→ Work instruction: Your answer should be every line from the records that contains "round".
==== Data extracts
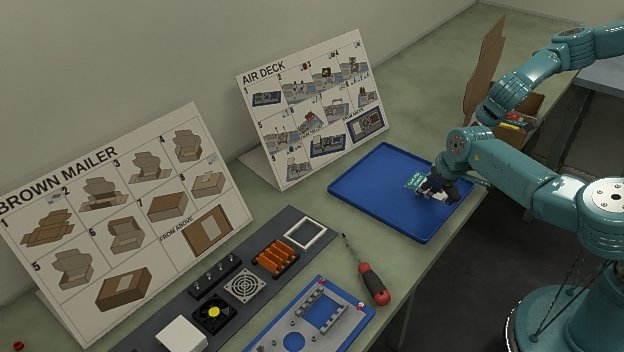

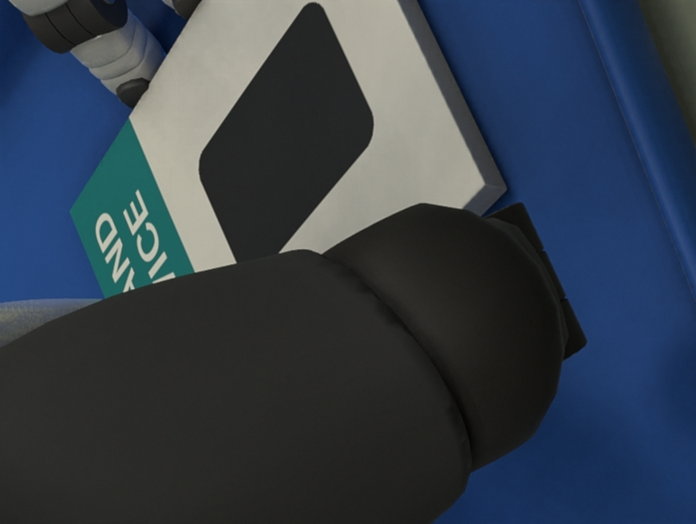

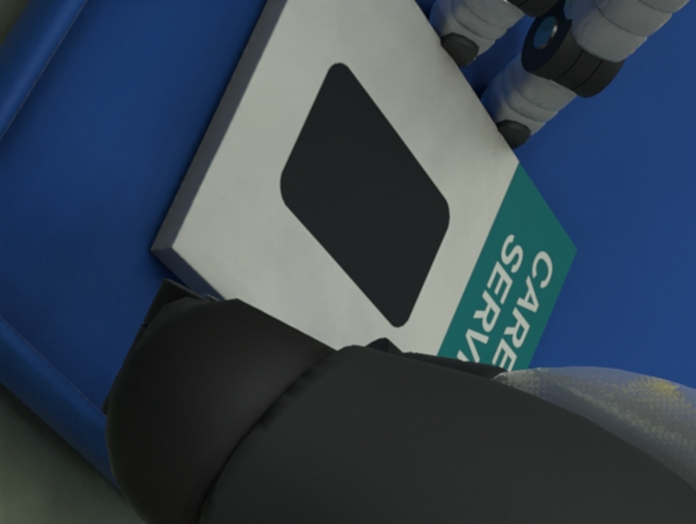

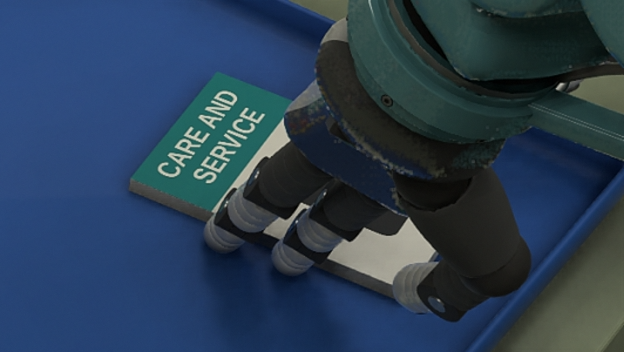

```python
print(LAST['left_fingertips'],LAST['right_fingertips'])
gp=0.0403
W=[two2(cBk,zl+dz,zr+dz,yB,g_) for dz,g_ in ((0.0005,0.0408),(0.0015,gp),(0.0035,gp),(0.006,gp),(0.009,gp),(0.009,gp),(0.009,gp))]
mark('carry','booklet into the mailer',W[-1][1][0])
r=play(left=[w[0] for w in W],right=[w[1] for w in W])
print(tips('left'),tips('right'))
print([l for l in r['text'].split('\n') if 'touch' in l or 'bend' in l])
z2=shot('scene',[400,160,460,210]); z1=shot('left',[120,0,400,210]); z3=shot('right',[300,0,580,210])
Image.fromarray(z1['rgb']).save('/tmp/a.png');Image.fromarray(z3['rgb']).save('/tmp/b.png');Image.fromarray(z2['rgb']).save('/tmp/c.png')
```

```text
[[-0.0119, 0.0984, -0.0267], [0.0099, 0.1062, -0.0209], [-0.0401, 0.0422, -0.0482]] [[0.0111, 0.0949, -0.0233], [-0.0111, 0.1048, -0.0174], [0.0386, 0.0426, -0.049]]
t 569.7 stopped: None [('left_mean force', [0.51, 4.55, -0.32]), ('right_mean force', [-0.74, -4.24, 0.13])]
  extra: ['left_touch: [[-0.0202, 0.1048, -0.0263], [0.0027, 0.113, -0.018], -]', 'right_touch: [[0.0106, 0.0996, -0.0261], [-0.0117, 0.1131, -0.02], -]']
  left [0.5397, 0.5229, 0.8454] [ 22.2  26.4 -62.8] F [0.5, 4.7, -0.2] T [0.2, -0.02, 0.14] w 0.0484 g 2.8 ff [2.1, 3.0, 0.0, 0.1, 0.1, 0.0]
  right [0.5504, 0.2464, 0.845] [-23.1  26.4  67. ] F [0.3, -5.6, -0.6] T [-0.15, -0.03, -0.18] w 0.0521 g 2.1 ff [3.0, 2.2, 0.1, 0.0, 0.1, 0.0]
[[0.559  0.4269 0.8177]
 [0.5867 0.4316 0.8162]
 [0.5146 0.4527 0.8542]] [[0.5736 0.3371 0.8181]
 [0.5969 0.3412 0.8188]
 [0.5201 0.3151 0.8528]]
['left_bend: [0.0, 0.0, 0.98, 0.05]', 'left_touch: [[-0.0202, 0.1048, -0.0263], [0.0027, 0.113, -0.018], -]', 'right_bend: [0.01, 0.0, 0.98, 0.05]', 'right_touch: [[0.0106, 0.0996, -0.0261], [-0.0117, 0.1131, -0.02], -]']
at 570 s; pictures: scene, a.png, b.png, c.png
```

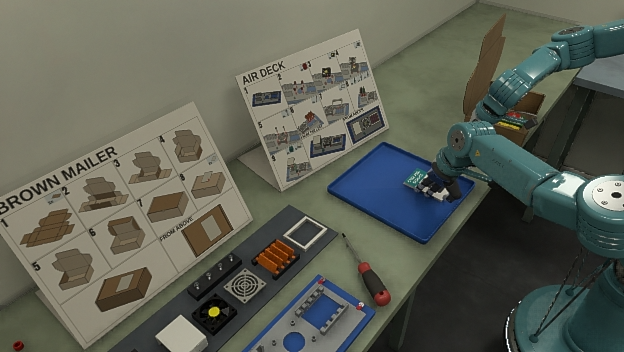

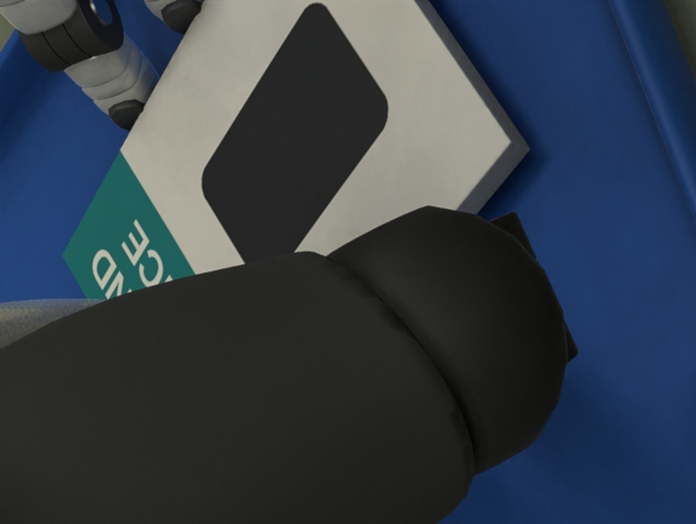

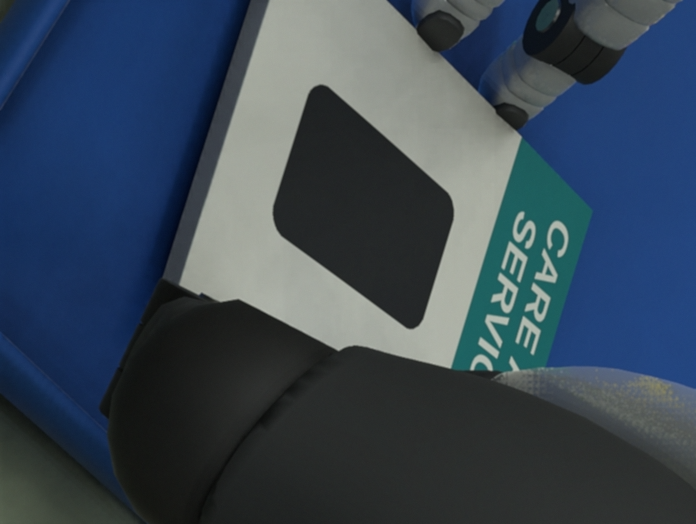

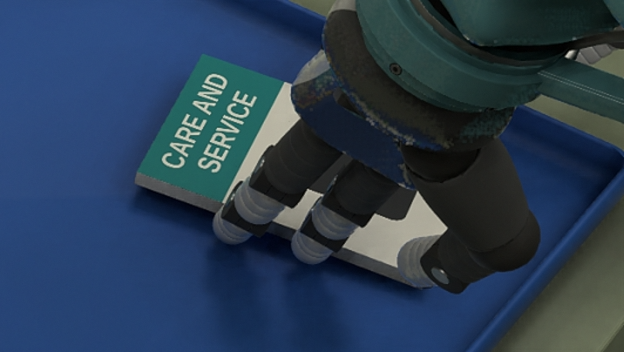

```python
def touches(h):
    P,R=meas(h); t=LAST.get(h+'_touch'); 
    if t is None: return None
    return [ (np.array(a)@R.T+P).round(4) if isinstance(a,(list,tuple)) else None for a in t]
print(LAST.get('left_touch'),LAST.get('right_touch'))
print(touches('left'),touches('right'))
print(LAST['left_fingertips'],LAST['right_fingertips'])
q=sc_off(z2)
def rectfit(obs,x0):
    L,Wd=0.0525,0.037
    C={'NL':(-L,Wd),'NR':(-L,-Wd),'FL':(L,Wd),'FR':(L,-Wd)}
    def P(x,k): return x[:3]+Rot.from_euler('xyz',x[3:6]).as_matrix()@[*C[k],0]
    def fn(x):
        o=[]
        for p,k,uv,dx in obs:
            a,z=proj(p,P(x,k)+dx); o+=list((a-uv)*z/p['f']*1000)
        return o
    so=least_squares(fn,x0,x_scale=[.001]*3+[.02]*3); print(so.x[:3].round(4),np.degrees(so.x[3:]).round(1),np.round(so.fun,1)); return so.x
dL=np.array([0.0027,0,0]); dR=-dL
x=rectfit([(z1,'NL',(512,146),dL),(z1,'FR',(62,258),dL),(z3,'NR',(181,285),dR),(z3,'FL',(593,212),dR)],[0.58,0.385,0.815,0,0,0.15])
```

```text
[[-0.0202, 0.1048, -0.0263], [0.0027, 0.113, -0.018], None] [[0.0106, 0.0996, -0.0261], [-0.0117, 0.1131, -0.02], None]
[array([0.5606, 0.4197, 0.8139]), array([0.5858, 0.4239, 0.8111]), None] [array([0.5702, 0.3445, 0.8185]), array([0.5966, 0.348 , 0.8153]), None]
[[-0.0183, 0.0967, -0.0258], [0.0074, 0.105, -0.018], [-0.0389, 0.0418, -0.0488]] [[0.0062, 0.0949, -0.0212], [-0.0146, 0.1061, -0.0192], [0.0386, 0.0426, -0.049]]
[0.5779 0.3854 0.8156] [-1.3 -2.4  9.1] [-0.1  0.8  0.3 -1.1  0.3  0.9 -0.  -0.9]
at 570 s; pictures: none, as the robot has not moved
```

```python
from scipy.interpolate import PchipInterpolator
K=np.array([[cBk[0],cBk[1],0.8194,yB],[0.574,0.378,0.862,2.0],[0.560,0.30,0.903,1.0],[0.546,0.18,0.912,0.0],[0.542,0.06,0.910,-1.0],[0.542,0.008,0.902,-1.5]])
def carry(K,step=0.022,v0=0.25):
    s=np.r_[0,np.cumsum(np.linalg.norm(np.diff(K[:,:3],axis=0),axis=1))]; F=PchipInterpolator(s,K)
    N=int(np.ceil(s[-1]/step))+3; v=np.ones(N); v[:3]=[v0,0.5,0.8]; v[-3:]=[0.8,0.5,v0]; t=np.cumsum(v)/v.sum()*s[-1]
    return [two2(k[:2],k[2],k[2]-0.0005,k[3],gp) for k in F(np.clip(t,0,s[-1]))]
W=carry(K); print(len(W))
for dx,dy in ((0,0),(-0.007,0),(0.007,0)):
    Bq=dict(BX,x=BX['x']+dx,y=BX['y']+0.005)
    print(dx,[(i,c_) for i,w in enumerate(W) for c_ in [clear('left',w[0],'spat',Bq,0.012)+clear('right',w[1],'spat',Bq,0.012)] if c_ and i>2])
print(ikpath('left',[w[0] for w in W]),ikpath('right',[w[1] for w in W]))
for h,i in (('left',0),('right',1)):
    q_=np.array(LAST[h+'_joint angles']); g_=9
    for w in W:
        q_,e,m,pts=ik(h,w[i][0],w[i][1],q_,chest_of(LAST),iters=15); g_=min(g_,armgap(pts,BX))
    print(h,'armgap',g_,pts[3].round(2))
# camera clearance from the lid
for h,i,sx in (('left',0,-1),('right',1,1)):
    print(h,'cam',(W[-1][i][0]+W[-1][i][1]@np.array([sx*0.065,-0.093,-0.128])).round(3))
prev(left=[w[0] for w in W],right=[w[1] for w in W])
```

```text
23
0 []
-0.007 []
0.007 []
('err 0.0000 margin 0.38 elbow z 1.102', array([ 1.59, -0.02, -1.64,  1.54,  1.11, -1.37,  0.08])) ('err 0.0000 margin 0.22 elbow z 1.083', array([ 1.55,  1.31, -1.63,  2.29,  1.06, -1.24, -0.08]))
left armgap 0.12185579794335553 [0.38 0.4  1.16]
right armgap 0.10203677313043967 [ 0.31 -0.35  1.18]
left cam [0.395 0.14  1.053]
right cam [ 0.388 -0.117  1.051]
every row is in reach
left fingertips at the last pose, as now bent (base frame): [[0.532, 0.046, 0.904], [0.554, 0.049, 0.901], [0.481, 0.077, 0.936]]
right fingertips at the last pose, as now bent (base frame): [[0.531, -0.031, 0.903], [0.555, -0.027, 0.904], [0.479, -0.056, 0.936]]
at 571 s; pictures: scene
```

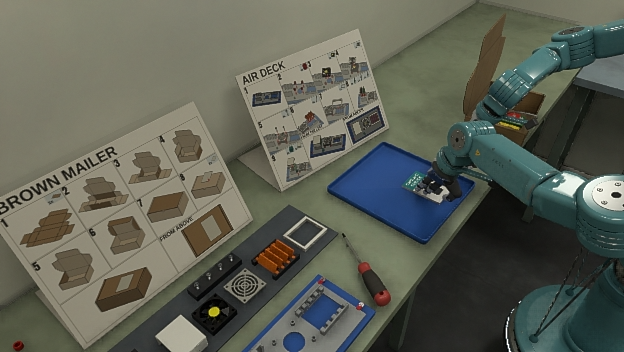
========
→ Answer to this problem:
    return [ (np.array(a)@R.T+P).round(4) if isinstance(a,(list,tuple)) else None for a in t]
    so=least_squares(fn,x0,x_scale=[.001]*3+[.02]*3); print(so.x[:3].round(4),np.degrees(so.x[3:]).round(1),np.round(so.fun,1)); return so.x
    print(h,'armgap',g_,pts[3].round(2))
    print(h,'cam',(W[-1][i][0]+W[-1][i][1]@np.array([sx*0.065,-0.093,-0.128])).round(3))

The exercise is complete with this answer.